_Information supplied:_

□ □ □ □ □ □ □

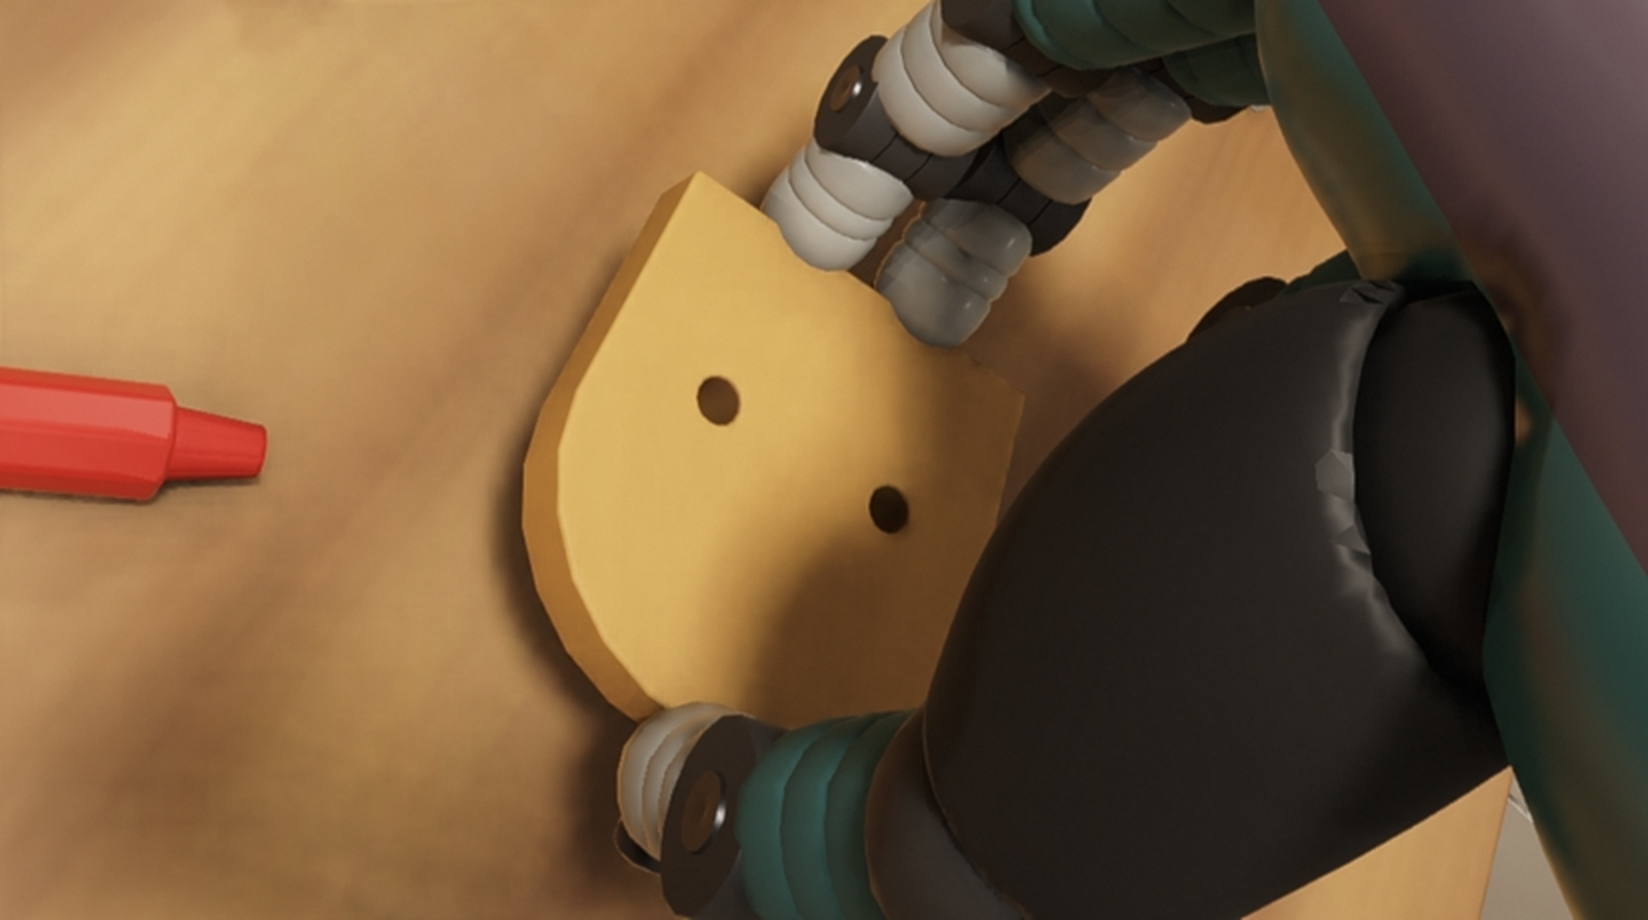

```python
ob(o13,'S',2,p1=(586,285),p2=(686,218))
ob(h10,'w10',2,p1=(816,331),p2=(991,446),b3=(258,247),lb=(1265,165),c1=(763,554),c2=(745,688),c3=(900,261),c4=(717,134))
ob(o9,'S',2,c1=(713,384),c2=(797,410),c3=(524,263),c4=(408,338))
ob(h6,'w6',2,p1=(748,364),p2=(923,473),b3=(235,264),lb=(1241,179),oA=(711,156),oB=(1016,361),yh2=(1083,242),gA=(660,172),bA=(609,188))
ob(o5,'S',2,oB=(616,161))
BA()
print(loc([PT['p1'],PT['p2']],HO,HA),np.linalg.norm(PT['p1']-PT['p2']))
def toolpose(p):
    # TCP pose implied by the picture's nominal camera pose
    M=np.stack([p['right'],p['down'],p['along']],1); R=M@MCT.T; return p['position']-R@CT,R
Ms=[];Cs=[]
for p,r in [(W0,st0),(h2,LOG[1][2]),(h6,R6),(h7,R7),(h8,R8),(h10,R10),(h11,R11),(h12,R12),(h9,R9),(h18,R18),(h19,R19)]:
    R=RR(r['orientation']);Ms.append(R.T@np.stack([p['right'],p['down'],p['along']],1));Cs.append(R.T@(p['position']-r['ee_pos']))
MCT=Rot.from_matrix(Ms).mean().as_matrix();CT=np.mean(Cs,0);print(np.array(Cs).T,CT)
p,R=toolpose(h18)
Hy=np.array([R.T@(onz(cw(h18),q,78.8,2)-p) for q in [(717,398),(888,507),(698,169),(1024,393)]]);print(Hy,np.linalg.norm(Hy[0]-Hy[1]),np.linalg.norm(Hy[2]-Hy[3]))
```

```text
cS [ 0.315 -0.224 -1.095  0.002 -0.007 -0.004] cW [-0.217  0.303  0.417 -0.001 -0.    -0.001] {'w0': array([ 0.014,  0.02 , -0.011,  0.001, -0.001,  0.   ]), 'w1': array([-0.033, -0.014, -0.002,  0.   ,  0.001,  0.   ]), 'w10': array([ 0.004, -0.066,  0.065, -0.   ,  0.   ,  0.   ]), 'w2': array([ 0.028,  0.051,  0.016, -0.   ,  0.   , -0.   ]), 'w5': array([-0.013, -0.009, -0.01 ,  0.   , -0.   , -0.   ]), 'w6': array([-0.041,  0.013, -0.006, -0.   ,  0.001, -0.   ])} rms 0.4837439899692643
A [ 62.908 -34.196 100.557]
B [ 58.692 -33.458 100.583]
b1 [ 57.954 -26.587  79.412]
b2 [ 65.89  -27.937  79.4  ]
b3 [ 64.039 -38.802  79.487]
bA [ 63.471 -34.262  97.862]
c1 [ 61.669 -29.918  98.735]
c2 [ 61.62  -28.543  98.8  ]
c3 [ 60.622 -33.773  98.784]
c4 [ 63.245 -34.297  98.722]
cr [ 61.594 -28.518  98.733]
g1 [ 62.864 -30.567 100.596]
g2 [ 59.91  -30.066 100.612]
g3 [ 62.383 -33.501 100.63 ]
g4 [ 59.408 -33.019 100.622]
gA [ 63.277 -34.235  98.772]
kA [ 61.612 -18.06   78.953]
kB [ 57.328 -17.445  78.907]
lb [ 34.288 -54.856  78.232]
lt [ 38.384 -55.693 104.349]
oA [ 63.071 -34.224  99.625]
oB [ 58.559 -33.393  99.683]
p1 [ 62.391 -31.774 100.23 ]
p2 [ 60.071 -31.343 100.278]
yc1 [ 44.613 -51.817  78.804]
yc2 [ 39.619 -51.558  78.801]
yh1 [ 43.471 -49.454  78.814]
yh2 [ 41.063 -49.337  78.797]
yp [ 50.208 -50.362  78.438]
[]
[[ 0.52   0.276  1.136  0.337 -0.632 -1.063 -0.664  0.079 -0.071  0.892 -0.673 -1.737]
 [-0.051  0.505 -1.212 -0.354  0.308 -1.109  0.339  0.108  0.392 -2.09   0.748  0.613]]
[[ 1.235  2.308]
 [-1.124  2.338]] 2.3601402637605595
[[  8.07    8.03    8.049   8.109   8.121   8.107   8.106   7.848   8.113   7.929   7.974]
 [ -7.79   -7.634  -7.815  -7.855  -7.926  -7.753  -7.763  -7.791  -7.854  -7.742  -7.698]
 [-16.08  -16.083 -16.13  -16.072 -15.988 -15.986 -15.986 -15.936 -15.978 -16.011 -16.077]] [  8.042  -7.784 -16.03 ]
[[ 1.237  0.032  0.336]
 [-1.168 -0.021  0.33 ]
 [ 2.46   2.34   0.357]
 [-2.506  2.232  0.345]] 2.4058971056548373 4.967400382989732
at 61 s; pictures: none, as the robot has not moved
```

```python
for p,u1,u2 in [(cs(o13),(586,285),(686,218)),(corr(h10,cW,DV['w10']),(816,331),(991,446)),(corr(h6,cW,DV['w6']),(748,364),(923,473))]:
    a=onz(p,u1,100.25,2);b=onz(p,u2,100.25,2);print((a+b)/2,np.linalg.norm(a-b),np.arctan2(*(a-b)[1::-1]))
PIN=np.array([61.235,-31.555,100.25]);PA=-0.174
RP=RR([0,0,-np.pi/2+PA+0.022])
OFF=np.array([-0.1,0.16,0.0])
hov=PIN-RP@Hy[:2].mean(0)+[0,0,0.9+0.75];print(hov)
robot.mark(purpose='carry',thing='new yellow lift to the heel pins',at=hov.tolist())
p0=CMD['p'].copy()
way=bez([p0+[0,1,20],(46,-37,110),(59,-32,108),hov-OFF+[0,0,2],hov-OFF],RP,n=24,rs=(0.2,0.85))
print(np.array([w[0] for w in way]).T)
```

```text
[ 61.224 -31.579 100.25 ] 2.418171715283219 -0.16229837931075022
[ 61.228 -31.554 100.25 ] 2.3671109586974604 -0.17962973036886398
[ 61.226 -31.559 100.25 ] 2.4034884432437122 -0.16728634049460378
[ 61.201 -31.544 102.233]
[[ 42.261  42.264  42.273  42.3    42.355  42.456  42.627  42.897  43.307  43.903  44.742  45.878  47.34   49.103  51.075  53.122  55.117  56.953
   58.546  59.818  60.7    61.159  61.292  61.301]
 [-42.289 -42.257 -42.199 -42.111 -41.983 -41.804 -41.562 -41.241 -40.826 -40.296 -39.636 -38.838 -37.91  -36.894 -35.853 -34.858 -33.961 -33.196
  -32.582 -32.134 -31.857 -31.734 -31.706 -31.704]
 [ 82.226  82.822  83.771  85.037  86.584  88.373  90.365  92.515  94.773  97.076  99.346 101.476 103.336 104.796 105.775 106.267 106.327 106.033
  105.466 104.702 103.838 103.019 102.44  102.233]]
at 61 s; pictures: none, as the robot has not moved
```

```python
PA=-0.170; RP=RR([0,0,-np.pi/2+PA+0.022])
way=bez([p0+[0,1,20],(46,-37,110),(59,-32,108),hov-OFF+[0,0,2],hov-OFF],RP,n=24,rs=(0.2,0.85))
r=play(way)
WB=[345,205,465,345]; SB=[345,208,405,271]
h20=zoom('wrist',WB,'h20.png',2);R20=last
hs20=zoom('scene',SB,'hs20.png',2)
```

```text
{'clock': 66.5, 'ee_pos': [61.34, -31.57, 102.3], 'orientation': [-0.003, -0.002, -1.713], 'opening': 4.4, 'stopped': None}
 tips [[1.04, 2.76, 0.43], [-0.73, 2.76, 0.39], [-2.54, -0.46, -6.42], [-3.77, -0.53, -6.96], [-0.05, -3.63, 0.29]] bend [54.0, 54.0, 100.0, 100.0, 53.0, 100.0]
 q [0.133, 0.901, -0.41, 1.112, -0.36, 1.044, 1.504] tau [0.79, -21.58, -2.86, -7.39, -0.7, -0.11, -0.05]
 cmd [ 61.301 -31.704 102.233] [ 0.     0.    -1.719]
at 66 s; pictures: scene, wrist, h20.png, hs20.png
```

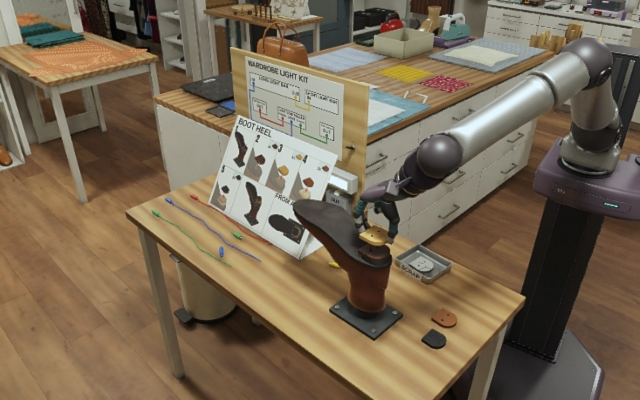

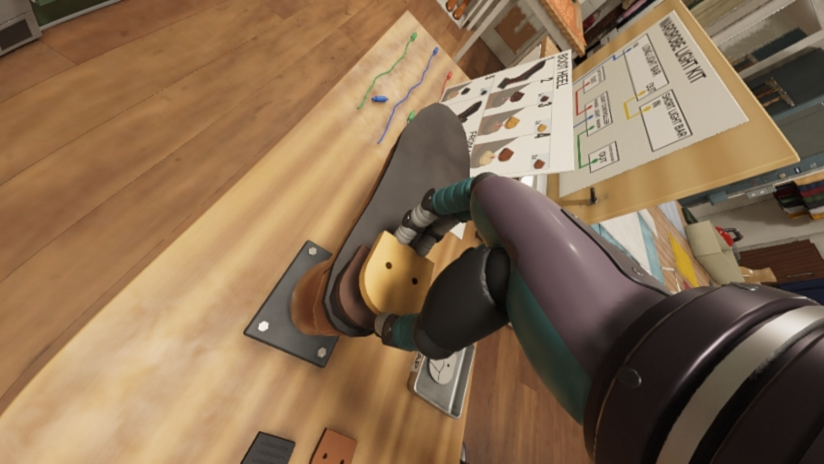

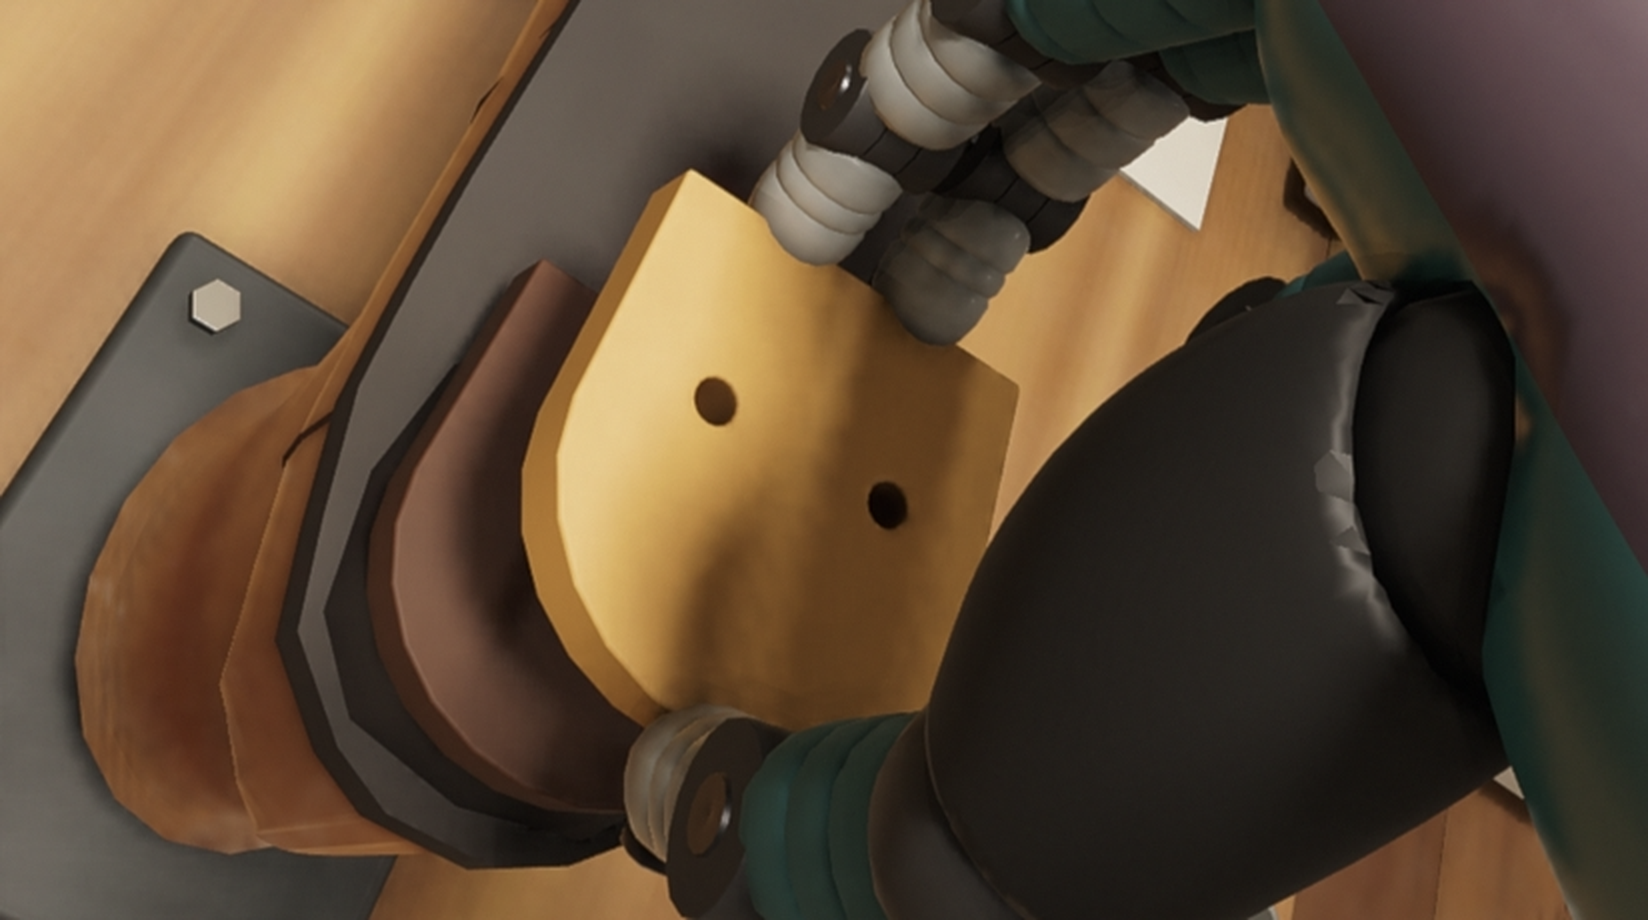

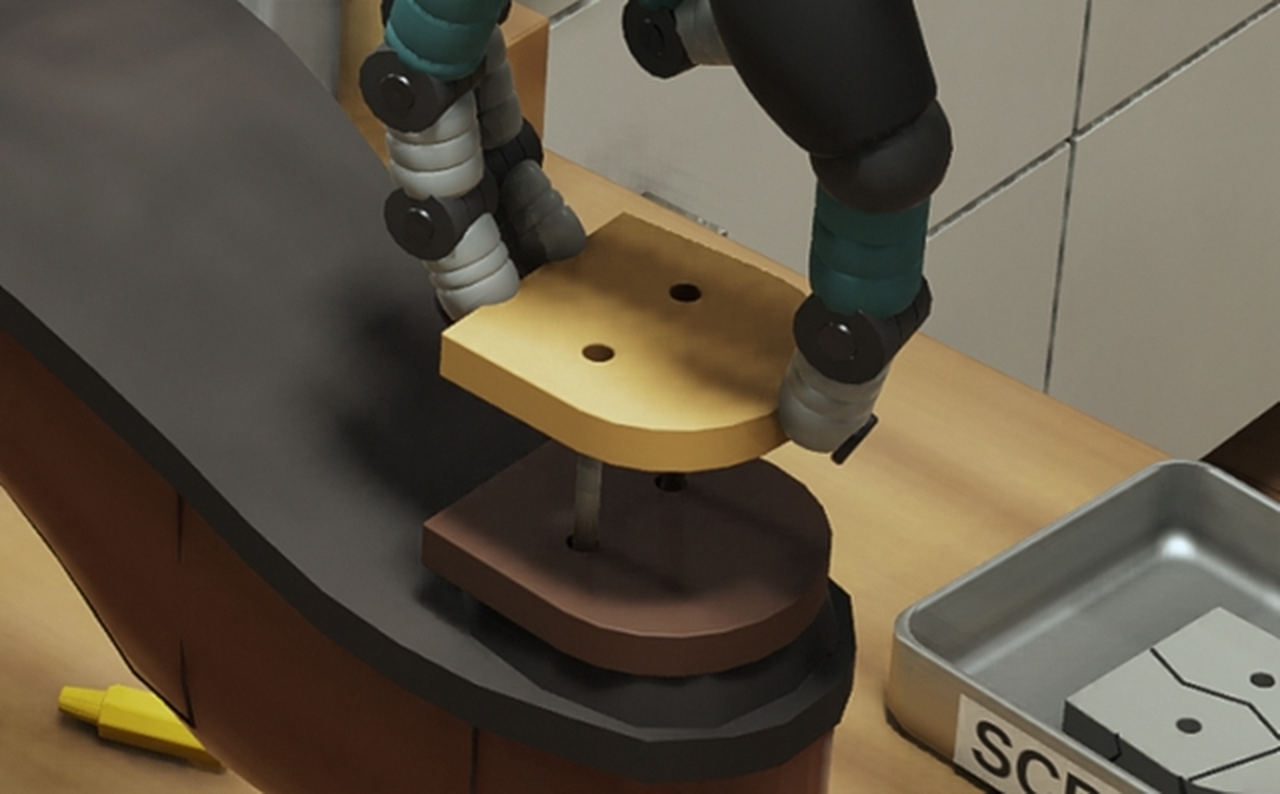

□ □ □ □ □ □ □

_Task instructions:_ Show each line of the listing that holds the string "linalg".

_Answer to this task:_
print(loc([PT['p1'],PT['p2']],HO,HA),np.linalg.norm(PT['p1']-PT['p2']))
Hy=np.array([R.T@(onz(cw(h18),q,78.8,2)-p) for q in [(717,398),(888,507),(698,169),(1024,393)]]);print(Hy,np.linalg.norm(Hy[0]-Hy[1]),np.linalg.norm(Hy[2]-Hy[3]))
    a=onz(p,u1,100.25,2);b=onz(p,u2,100.25,2);print((a+b)/2,np.linalg.norm(a-b),np.arctan2(*(a-b)[1::-1]))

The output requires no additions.